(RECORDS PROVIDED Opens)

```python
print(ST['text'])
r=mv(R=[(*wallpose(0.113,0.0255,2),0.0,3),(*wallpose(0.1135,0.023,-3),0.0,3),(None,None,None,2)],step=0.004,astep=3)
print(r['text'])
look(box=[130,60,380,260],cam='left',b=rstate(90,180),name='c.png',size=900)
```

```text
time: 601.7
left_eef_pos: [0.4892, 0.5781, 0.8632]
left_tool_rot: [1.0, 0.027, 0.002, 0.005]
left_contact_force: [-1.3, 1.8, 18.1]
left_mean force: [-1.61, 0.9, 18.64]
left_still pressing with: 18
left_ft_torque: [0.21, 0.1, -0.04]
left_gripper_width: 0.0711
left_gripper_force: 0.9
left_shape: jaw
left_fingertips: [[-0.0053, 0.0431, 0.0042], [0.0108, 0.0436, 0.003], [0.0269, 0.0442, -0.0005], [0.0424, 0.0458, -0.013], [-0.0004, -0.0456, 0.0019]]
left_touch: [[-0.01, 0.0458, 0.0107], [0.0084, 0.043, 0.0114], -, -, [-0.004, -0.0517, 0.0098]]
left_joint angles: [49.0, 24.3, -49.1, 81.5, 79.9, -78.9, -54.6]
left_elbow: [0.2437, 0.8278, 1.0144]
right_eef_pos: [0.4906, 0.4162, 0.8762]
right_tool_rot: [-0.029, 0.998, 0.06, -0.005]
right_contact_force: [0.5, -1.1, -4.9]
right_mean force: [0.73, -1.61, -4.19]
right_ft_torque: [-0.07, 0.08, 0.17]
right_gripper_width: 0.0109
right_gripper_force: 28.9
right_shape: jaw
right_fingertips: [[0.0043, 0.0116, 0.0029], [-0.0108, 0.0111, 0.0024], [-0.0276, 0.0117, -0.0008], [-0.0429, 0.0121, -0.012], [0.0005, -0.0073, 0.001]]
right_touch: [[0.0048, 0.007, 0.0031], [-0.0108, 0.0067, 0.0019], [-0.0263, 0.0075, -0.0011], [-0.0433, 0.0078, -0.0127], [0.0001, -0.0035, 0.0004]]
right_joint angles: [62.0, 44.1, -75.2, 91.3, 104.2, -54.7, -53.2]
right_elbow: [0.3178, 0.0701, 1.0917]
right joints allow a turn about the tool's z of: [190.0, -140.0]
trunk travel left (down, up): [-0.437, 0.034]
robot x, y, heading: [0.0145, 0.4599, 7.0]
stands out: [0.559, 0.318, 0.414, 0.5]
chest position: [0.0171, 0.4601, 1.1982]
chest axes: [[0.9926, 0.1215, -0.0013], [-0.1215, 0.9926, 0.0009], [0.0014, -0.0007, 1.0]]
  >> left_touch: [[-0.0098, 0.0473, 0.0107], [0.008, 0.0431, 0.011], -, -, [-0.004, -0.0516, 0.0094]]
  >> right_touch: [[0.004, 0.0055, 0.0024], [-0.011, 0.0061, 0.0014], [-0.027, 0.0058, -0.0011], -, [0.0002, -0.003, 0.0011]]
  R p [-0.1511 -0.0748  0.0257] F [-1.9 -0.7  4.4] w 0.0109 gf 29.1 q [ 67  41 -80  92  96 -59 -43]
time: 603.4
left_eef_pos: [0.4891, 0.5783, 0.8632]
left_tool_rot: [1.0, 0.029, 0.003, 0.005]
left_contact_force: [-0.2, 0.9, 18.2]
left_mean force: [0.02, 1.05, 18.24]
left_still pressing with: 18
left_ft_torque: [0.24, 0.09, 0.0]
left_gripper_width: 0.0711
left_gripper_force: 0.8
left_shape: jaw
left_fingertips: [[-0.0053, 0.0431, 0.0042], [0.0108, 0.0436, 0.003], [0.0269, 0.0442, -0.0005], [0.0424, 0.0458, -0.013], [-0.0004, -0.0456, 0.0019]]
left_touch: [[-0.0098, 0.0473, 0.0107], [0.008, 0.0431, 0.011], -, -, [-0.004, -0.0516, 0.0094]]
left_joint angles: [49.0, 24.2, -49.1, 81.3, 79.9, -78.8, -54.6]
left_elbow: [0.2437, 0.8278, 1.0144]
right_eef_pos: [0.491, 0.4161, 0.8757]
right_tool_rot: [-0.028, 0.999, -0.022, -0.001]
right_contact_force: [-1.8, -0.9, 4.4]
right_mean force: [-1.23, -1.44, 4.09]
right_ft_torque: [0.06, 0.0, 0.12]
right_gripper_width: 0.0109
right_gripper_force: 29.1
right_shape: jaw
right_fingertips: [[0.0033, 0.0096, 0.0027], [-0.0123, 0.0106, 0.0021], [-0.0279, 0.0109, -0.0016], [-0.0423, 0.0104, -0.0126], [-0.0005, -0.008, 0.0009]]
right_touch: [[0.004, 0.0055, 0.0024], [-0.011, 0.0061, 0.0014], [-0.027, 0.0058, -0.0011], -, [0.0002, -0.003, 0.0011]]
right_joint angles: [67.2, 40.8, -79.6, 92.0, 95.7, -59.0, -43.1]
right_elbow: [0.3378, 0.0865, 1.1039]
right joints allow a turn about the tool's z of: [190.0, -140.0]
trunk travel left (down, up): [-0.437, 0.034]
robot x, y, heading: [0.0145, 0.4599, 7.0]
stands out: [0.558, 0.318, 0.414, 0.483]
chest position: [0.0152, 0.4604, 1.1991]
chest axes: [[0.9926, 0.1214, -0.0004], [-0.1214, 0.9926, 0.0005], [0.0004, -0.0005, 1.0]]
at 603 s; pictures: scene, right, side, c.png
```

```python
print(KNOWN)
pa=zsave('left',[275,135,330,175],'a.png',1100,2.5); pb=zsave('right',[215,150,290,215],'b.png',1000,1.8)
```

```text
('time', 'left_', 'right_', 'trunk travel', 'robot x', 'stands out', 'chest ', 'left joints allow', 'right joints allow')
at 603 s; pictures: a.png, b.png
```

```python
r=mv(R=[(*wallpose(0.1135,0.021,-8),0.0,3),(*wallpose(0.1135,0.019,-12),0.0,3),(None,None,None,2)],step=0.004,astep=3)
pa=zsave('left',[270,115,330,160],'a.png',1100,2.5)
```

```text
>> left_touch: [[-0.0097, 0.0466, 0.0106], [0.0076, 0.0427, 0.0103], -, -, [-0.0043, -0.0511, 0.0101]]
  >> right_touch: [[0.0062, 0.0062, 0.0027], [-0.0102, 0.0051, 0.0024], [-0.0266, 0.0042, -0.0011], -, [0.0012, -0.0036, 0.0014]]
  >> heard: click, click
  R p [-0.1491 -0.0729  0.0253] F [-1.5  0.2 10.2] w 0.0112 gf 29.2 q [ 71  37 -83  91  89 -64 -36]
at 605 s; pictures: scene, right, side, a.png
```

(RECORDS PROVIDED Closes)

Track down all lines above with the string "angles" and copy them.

left_joint angles: [49.0, 24.3, -49.1, 81.5, 79.9, -78.9, -54.6]
right_joint angles: [62.0, 44.1, -75.2, 91.3, 104.2, -54.7, -53.2]
left_joint angles: [49.0, 24.2, -49.1, 81.3, 79.9, -78.8, -54.6]
right_joint angles: [67.2, 40.8, -79.6, 92.0, 95.7, -59.0, -43.1]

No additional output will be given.